Likewise, both love and hate are emotions we feel towards people we look at from the outside. The “game” here is human relations: whether we love or hate people, we see them as independent entities with their own values and will, and we judge those values and will. The only way to oppose the game is to destroy the concept of human relations with the use of force and intimidation, and treat others as extensions of ourselves: in short, control.

All our popular political ideologies are based on control, of which “might makes right” is merely a pragmatic rationalization. Whether it is democracy, oligarchism, capitalism, socialism, fascism, or communism, all of these ideologies are based on the implicit premise that one should seek to control one’s fellow man in order to bring about a given outcome, that there exists a primacy of outcomes over free will. Most people don’t even think about free will at all, preferring to simply see others as extensions of themselves.

This is of course sociopathic, sociopathy being diagnosed by the APA as “a pervasive pattern of disregard for, and violation of, the rights of others,” this definition fitting statism very well, especially if you go into details (and as the movie The Corporation pointedly highlights, also fits capitalism quite well). Well, at any rate, since everyone thinks in terms of control, we don’t recognize the sociopathy for what it is, all we see is people playing the political game that everyone else is playing.

And in this discussion I include all the socio-Anarchists who believe in establishing their own democratic political order.

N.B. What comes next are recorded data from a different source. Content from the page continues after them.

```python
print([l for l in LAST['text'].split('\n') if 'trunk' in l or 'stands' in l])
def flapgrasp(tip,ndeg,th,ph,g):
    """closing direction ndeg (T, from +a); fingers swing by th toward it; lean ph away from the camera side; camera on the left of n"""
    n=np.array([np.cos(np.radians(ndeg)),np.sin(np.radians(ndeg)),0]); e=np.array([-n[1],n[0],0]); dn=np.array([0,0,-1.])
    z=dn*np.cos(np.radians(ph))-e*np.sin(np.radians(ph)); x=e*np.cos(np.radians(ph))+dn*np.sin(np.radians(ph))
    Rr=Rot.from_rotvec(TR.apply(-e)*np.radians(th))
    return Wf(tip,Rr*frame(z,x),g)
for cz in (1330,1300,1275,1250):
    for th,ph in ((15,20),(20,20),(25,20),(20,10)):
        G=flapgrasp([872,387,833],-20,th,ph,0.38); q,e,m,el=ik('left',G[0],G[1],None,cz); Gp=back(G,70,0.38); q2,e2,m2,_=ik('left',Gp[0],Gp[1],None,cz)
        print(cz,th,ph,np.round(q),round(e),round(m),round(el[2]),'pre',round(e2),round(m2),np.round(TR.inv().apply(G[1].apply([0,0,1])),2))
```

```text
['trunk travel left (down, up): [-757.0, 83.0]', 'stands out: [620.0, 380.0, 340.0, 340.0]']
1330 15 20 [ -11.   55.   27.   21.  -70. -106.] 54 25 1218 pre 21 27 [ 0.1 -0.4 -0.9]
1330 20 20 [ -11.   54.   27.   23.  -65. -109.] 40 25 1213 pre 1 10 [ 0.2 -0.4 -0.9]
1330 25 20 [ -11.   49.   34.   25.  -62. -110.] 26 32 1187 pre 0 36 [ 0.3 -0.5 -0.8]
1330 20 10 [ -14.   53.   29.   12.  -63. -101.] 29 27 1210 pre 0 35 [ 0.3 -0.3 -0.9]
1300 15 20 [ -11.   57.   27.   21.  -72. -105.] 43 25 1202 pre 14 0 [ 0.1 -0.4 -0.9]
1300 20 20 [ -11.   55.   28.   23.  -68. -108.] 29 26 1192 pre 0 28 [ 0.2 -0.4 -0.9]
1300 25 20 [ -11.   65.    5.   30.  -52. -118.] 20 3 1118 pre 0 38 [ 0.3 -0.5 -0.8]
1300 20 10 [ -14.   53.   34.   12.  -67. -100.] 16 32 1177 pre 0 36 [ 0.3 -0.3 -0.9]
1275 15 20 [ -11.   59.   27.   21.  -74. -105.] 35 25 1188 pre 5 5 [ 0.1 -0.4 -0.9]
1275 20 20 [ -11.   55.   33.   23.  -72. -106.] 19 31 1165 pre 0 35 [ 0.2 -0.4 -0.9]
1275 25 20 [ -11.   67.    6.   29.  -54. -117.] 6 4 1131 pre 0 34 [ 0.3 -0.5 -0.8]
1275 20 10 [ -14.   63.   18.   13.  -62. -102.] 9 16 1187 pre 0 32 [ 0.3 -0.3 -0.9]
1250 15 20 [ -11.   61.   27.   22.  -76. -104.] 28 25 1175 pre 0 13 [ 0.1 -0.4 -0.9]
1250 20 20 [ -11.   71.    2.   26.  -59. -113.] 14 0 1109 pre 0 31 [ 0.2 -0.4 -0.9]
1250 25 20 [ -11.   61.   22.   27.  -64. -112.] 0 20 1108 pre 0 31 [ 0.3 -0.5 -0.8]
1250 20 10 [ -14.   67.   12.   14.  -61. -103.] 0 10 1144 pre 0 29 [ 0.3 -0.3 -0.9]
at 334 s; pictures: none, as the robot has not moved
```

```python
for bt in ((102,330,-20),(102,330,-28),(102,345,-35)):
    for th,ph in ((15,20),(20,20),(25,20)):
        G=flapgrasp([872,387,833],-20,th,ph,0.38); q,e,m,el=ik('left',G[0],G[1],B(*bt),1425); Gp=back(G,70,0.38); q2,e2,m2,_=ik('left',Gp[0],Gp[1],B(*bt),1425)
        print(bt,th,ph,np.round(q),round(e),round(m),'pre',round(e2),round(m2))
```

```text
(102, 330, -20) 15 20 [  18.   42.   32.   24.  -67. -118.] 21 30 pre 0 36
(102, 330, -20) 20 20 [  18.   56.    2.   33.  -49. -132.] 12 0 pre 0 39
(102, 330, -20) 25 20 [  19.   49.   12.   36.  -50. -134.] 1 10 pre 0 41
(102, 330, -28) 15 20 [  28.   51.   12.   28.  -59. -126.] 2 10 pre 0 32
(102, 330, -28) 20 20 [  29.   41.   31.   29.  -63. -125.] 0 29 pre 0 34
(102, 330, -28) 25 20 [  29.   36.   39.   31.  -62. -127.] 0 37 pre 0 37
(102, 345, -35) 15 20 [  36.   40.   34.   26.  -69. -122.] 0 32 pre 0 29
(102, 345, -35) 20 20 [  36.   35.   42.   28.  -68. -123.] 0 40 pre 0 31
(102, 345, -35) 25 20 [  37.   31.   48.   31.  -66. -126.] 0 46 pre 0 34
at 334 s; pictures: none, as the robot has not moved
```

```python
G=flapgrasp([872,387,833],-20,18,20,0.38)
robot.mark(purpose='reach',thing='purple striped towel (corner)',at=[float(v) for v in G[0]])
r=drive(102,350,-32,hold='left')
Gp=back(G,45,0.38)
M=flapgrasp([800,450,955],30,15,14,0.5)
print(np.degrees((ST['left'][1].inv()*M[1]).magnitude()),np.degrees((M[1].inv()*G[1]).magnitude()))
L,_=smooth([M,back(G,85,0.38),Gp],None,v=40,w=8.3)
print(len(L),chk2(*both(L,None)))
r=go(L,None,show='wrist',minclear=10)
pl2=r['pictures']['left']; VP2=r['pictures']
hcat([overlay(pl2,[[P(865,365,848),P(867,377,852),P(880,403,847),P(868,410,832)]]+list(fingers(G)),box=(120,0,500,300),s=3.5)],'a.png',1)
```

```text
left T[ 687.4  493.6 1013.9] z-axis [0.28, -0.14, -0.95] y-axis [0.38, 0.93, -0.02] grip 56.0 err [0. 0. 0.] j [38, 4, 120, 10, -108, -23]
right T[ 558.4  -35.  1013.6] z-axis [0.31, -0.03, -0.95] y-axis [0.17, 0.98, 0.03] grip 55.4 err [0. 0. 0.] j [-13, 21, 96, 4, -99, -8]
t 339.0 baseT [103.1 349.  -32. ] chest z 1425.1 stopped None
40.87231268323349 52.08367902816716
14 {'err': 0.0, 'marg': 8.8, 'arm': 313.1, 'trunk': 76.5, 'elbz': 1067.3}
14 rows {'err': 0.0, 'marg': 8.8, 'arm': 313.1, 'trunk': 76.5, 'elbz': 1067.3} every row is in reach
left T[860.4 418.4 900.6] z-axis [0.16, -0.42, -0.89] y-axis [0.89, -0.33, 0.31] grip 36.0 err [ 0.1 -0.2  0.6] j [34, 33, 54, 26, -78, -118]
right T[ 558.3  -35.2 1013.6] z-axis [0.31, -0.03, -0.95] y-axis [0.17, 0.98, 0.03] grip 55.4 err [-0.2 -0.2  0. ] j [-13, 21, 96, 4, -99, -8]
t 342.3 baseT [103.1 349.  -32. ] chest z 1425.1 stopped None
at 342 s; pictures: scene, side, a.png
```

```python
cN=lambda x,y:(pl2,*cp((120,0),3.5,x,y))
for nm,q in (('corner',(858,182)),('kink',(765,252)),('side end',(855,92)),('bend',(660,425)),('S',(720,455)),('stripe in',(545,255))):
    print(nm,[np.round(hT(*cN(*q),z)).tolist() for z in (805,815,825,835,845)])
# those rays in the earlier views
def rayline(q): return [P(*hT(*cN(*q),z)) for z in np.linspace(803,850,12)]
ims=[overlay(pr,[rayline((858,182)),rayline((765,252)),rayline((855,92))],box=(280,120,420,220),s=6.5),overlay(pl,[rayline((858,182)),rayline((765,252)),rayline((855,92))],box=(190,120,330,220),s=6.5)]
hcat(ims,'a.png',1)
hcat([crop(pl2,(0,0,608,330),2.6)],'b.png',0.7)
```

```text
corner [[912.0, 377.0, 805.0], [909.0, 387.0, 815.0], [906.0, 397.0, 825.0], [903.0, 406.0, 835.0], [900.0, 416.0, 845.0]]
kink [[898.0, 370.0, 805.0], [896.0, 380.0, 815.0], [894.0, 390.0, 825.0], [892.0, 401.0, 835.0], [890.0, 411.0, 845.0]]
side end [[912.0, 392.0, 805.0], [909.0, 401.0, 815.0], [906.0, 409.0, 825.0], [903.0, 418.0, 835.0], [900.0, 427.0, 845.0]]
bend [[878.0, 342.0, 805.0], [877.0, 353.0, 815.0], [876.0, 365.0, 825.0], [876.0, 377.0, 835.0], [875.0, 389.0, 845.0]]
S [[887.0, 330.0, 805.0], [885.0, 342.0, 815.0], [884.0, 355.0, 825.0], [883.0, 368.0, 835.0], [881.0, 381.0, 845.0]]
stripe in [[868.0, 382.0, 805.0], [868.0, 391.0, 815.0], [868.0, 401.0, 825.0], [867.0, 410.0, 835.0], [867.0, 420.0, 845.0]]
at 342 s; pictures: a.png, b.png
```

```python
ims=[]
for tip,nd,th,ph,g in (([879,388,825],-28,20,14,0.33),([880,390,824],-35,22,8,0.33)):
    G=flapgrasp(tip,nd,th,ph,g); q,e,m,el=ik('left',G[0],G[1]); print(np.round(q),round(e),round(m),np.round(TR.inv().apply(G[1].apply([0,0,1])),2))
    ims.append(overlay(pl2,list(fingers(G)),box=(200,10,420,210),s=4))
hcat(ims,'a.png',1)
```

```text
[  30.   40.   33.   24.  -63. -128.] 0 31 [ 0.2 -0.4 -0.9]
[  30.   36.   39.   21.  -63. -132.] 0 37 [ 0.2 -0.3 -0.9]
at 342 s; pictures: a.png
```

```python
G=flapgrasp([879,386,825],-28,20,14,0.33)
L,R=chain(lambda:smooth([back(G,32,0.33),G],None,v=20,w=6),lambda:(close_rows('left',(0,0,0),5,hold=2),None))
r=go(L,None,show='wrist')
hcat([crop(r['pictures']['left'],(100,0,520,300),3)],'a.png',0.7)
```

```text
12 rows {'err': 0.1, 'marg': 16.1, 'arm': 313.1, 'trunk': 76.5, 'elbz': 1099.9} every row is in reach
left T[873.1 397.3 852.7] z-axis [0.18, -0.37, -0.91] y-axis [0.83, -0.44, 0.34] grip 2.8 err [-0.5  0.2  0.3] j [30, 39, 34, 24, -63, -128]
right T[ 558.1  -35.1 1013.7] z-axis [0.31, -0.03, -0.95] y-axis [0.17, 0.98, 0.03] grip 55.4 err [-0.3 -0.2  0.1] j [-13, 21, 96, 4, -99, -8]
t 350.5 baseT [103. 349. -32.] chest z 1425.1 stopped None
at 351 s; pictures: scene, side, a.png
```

They may call themselves leftists, but in this case Gary Lloyd’s maxim applies equally well: “When the government’s boot is on your throat, whether it is a left boot or a right boot is of no consequence.” It matters very little whether one’s society is being exploited by a capitalist-democratic system or a socialist-democratic system.

Insofar as we are Anarchists, we should seek to eliminate control as a whole, not merely the State or corporations. But when ten people vote to expropriate one, without his prior consent to the system, is this not control? Benjamin Tucker proposed this litmus test to see if someone is an Anarchist:

Do you believe in any form of imposition upon the human will by force?

But you see that we can ask this even more succinctly: “Do you believe in control?” An Anarchist, therefore, according to Tucker, is someone who refuses to use control and therefore follows the law of love, and a statist is someone who seeks to control.